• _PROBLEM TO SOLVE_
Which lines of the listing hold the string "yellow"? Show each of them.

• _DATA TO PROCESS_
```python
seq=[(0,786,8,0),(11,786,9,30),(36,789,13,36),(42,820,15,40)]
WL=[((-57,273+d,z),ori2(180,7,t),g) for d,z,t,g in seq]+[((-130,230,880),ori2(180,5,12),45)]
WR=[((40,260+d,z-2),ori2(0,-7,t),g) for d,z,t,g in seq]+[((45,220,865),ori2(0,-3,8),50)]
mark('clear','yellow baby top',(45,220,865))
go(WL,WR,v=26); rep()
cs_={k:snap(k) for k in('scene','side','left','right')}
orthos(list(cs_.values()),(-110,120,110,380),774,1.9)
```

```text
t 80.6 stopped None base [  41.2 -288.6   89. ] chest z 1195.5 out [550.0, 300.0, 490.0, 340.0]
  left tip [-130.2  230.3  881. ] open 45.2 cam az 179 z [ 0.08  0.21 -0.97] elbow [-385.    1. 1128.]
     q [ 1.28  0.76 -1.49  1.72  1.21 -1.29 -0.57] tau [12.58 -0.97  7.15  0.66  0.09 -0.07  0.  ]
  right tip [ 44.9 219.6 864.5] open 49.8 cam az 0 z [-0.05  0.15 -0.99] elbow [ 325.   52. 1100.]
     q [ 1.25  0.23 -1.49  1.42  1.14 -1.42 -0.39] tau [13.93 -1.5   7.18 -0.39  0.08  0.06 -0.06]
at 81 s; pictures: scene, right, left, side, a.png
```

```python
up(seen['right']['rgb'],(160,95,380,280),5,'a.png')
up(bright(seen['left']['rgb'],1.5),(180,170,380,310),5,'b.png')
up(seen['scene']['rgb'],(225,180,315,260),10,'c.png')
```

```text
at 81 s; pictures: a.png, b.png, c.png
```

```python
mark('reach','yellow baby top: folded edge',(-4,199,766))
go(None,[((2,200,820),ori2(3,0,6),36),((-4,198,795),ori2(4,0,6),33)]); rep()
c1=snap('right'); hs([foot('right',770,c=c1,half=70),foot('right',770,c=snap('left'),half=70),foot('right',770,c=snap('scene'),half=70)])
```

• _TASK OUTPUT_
mark('clear','yellow baby top',(45,220,865))
mark('reach','yellow baby top: folded edge',(-4,199,766))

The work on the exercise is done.